We mentioned in the intro that the method is used a lot in FDM printed parts. This is because they’re known for being a tad unstable—basically, depending on which direction they’re loaded in, their mechanical properties change. But with acetone vapor smoothing, that becomes less of an issue. The technical reason is that the smoothing creates more bonds in the z-axis and decreases strength in the x- and y-axes.
The image below shows our 3D-printed logo after having been vapor smoothed.
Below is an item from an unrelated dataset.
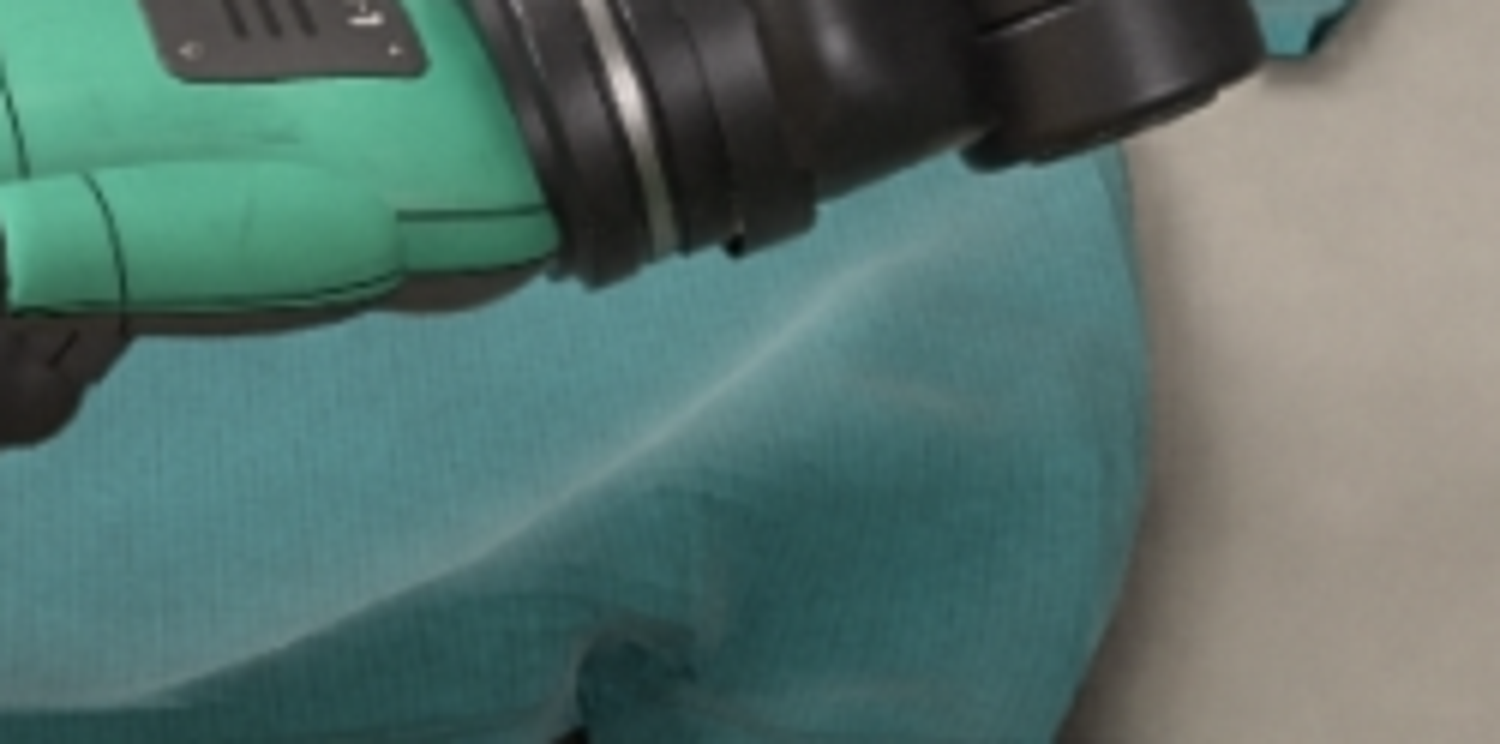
Acetone Vapor Smoothing: The Process
So if you’re interested in doing some acetone vapor smoothing of your own, you can follow these steps:
Preparation
To prepare, using a clean file, sand your 3D printed model and take off any majorly coarse surfaces, including those with supports. Then, you’ll need to figure out the best way to place the part in a container so the vapor can cover all the necessary surfaces at the same time and the lid closes fully. Usually, you can only do the front and sides in one go. Another important tip is to make sure the part has a base to rest on that won’t dissolve in acetone. Metal foil usually works well.
Making the Vapor
The easiest way to make the vapor is by pouring acetone into a see-through and non-reactive container (like glass), then covering it—without sealing so the acetone can evaporate quickly. If you want to make the most of the process, a helpful tip is to soak a paper towel in acetone and put it inside the container, not touching the part when it goes in.
Putting the Part in
Put the part inside the container, but make sure it doesn’t touch the liquid acetone or the soaked paper towel. If it does touch either of these, that contact point will dissolve much faster.
Smoothing Process
Leave the part in the container and let it do its thing, but keep an eye on it. There isn’t a way to calculate how long each part has to stay in there, so you’ll have to play it by ear—or eye. The size of the container, the amount of acetone, the size of the model, and several other things all have a bearing on how long it will take. You don’t want to let it sit for too long because it could start losing the detail—when the part looks smooth enough, you’re good to go.
Drying
The last step involves carefully removing the part (not letting it touch the paper towels), and setting it down in a well-ventilated area to dry, which can take anywhere from a few hours to a couple of days.
How Xometry Can Help
If you have any questions on any 3D printing processes—anything from making the parts to smoothing out their surfaces—feel free to reach out to one of our representatives who will be more than happy to assist you. We also have a large catalog of manufacturing services like CNC machining, and laser cutting. You can get started today quickly and easily by uploading your designs and requesting a free no-obligation quote.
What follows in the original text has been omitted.